World Cup is a celebration of nationalism but also, fleetingly, of life beyond borders
As an avid reader who never has any time to read, I’ve belatedly discovered the joys of the audiobook. My commute to work has changed: goodbye talk radio, hello all the novels I’ve been neglecting.
And it can feel quite jarring to drive around Johannesburg while the sounds of a fictional universe fill my car, the voices of narrators and characters completely at odds with the view through my windscreen.
At the moment, for example, I’m listening to Tolstoy’s War and Peace. Mock me if you will. It’s just one of those texts you have to get under your belt.
And exploring the Russian literary canon seems appropriate at a time when the world’s attention is turned more positively than usual towards Moscow and St Petersburg.
The Fifa World Cup is, as various commentators have noted, an exercise in wilful forgetting. We ignore human rights violations committed by the governments of countries whose football teams show onfield pluck and skill.
We set aside the mafioso dealings of the organisation under whose auspices the tournament takes place. And somehow the “host nation” card temporarily absolves Vladimir Putin of both his domestic tyranny and his Machiavellian meddling in elections and economies around the globe.
Such sports events are often presented as opportunities to overcome conflicts between nations — or at least to redirect the energies that might cause war-mongering towards more innocuous sporting rivalries, offering the resolution of “fair play” and a handshake.
Just as often, however, this backfires; sports fixtures can ratchet up geopolitical tension or reinscribe outdated enmity.
By contrast, sport’s unifying effect is temporary at best. Certainly, it is no panacea; images of the combined Korean team at the Winter Olympics, like dozens of Olympics stories from over the years, make for feel-good moments but ultimately remain gestures.
Perhaps Korea will be united one day. But South Africans who have learned not to sentimentalise the 1995 Rugby World Cup know that sport has its limitations. Whether it is transmuting global conflicts or creating superficial bonds between citizens, the premise of sport at the highest level is an irrational patriotic attachment to the idea of the nation. And this, in an age of resurgent nationalism, hardly seems to be a good thing. So what can be salvaged from the gathering of 32 teams in Russia, beyond athletic prowess and escapism?

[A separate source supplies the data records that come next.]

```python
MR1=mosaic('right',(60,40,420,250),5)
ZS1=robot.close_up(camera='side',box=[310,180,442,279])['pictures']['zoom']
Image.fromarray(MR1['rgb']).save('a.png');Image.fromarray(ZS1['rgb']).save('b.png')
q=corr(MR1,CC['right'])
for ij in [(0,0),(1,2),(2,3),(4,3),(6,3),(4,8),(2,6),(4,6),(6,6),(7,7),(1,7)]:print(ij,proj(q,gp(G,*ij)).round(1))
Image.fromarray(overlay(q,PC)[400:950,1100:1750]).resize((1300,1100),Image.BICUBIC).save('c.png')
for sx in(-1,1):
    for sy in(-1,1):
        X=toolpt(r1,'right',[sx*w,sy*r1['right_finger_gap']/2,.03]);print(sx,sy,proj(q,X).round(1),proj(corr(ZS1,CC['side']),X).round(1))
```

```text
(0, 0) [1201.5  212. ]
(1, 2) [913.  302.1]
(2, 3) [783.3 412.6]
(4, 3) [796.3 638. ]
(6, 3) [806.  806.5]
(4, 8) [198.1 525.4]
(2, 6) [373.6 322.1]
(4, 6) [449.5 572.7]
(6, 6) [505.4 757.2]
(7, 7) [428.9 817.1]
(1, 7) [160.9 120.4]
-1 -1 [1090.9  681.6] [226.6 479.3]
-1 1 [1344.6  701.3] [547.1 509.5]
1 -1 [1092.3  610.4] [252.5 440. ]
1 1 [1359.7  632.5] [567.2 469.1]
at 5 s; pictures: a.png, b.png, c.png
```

This brings me back to War and Peace. I’m listening to a BBC adaptation that makes the affectation and dithering of 19thcentury Russian aristocrats seem all the more self-involved and annoying.
Yes, there are the universal anxieties of trying to find love and money and happiness. But although Tolstoy’s characters are memorable, what makes it a great book is its preoccupation with the relationship between individuals and sweeping historical forces. Do men make history? Does history make men? Hovering over the novel is the figure of Napoleon, whose conquests and eventual defeat did more than anything else to spread nationalism in Europe. For two centuries since Waterloo, as the map of Europe has been drawn and redrawn, spurious forms of “national identity” have remained an obsession. Nationalism also spurred colonial expansion, when the only thing uniting Europe was a shared disdain for all the other continents.
Today, there are new permutations to the old question — Tolstoy’s question — “What is Europe?” The choice is between a progressive, transnational EU that embraces multiracial cosmopolitanism, and a rightwing retreat into (white) nationalism, closed borders and false nostalgia. This is where, although Putin and many racist football hooligans would undoubtedly prefer the latter option, the World Cup in Russia may be redeemed.
Historian and football fan Laurent Dubois makes a bold claim for the significance of players such as Belgium’s Romelu Lukaku: the son of African immigrants, he is nonetheless better than most of his compatriots at navigating the country’s Flemish-Walloon divisions and he exemplifies “Afro-Europe”. Lukaku represents Europe’s high road.
Dubois muses optimistically: “Football can’t change the world, or even a nation. What it does, sometimes, is hint — through what is before us, on the pitch — that other worlds are worth imagining, even if only for an instant.”